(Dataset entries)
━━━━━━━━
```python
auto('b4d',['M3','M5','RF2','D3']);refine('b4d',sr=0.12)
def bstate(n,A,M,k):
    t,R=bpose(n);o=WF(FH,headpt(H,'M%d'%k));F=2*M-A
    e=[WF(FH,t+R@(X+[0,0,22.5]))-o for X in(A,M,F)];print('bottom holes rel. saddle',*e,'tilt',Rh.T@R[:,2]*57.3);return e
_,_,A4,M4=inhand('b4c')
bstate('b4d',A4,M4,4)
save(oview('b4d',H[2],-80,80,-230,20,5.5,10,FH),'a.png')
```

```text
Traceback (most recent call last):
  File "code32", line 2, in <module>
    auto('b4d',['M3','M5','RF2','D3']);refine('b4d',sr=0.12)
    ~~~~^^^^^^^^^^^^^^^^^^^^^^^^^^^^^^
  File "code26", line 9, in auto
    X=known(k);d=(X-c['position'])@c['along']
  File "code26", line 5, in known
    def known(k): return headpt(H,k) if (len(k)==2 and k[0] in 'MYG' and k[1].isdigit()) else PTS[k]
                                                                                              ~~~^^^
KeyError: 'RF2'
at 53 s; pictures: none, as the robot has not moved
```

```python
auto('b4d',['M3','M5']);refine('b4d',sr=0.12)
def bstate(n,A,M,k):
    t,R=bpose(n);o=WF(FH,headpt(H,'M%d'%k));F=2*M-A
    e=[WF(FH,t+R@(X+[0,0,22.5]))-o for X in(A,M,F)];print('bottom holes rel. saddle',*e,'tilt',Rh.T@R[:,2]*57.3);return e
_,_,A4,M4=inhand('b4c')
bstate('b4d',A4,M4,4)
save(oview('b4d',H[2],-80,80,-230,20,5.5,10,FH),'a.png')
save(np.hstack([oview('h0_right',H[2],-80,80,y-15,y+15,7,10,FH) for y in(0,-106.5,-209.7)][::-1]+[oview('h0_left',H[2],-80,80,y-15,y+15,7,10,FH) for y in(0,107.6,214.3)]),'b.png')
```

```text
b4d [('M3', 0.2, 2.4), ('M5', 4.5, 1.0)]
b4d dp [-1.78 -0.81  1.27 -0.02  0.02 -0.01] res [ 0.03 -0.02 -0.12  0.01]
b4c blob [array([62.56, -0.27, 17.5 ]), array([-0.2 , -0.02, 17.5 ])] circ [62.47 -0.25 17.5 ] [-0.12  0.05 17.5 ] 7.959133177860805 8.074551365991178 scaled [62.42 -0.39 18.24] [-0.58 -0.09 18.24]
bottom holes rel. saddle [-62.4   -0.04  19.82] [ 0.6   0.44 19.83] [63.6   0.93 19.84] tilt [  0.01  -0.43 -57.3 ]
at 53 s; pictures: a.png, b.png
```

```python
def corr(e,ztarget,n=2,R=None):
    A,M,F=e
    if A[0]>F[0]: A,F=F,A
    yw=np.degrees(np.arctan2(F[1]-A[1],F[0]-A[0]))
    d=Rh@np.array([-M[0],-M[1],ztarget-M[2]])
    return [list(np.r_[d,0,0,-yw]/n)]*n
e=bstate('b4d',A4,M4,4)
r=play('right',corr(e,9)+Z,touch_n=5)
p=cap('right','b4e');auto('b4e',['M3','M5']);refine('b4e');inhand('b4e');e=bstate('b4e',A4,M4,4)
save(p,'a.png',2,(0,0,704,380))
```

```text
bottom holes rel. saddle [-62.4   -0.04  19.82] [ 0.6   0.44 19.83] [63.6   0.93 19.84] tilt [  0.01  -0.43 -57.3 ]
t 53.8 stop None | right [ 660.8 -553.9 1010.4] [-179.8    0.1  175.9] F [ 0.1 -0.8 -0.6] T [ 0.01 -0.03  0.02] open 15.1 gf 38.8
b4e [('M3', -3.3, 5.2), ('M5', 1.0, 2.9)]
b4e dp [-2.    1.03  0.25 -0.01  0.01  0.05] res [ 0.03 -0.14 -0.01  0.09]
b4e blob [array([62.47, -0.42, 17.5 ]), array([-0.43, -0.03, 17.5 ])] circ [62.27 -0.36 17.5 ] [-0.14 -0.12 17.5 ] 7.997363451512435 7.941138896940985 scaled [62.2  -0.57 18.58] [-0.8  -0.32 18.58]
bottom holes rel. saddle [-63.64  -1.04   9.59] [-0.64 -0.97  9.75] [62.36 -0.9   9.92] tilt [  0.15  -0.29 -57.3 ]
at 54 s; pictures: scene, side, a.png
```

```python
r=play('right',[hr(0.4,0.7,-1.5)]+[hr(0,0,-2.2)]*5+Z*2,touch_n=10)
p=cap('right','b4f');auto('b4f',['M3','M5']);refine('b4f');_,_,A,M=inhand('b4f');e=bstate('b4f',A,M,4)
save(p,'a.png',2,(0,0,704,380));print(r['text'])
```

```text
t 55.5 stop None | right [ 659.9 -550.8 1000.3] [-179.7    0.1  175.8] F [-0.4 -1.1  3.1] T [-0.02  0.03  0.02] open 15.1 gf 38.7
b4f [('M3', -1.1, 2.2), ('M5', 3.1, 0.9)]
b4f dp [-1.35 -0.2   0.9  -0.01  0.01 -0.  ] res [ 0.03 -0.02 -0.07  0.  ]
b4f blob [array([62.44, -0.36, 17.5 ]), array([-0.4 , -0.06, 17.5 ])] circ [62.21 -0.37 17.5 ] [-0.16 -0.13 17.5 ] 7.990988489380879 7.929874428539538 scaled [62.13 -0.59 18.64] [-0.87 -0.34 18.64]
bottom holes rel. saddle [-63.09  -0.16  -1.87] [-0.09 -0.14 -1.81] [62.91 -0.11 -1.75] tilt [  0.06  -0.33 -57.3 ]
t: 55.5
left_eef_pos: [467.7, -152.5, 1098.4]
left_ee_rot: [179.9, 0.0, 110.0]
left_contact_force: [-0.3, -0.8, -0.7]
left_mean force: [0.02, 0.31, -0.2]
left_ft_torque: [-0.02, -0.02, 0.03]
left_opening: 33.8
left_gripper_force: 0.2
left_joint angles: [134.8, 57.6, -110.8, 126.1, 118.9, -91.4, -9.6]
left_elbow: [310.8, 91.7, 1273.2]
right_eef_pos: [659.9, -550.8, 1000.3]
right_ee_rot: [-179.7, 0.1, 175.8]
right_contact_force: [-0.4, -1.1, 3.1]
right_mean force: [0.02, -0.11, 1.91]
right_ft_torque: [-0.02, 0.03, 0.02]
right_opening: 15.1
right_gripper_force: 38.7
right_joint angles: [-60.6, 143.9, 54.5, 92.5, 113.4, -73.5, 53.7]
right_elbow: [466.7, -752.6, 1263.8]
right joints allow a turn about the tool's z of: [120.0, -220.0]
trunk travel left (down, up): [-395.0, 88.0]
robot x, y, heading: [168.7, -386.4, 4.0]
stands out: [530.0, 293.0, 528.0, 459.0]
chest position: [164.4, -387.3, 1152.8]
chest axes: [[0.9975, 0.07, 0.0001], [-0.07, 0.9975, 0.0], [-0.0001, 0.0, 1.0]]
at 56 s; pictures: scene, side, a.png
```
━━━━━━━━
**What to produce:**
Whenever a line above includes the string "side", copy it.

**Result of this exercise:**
at 54 s; pictures: scene, side, a.png
at 56 s; pictures: scene, side, a.png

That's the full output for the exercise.